四年级的时候,春节前,壁成兄给了我几颗小花炮,欢天喜地的我回了溪南,那时住在亭巷下,就在卖甘草桃开福婆对面。外婆正在灶台忙碌,我急急地跟她要了一支点燃的香,就在院子里准备燃放我的小花炮。
开心过头,紧张过头,点燃的炮我忘了扔,结果在手里爆了,把大拇指也给炸伤了。于是,那个春节,我就好几天包竖首扎着的大指哥,老爸笑话我,天天点赞呢(那时没这说法,但是这意思)。从此胆小,好些年不敢划火柴。

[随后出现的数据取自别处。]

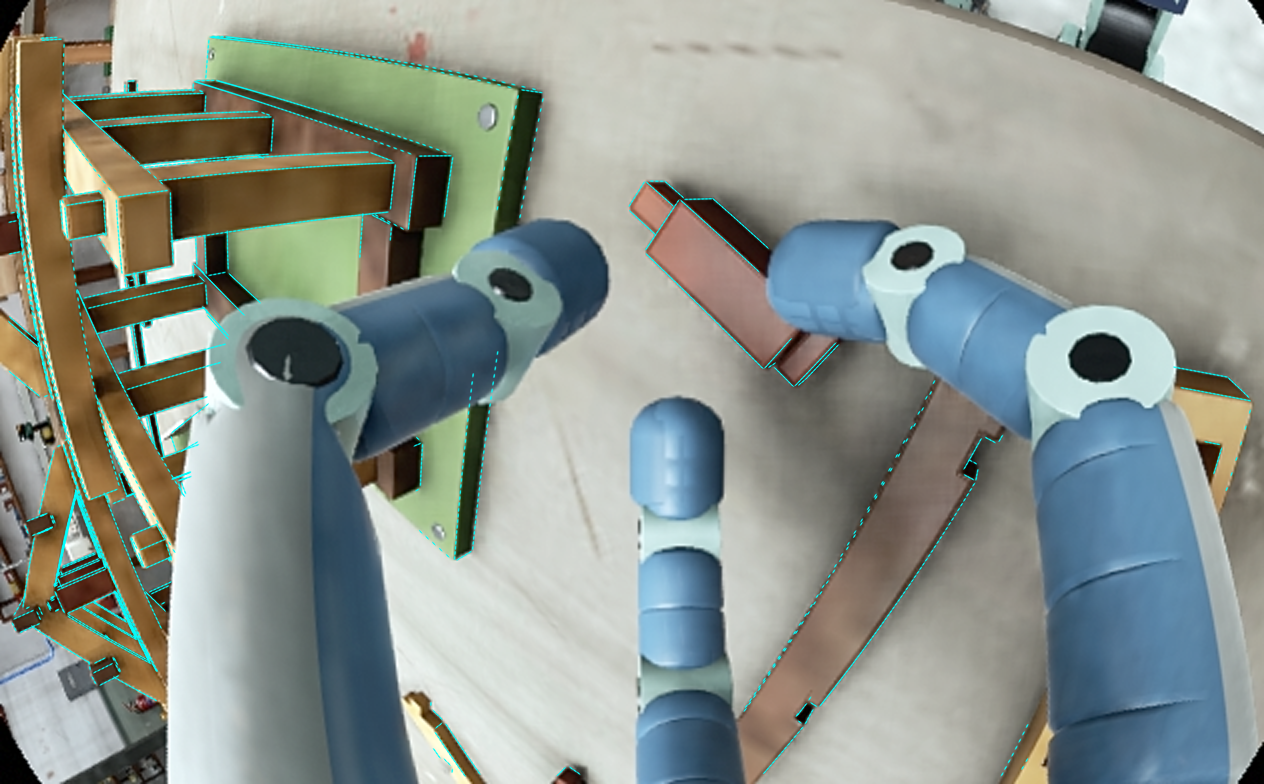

初二,也就是和广喜成为同学的那年,外婆走了,急急赶了去,灵前我竟然没流一滴眼泪,内心极痛,但就是哭不出。那时尚年幼的两表弟林珩、怀远笑闹着,他们是不懂,而我呢?这事一直的让我自责。
两天后出殡,本说好读完早上前两节就赶回去,哪想那天那时就发生一大事,附近煤气爆炸引起火灾,烧至屋墙,我和几位赶来的老同学伟明等拼着把电视、衣柜等搬出。幸好,火最后就在墙边灭了,人没事。
多事的过往,永记的亲人。
怀念外婆,青儿想您了[流泪]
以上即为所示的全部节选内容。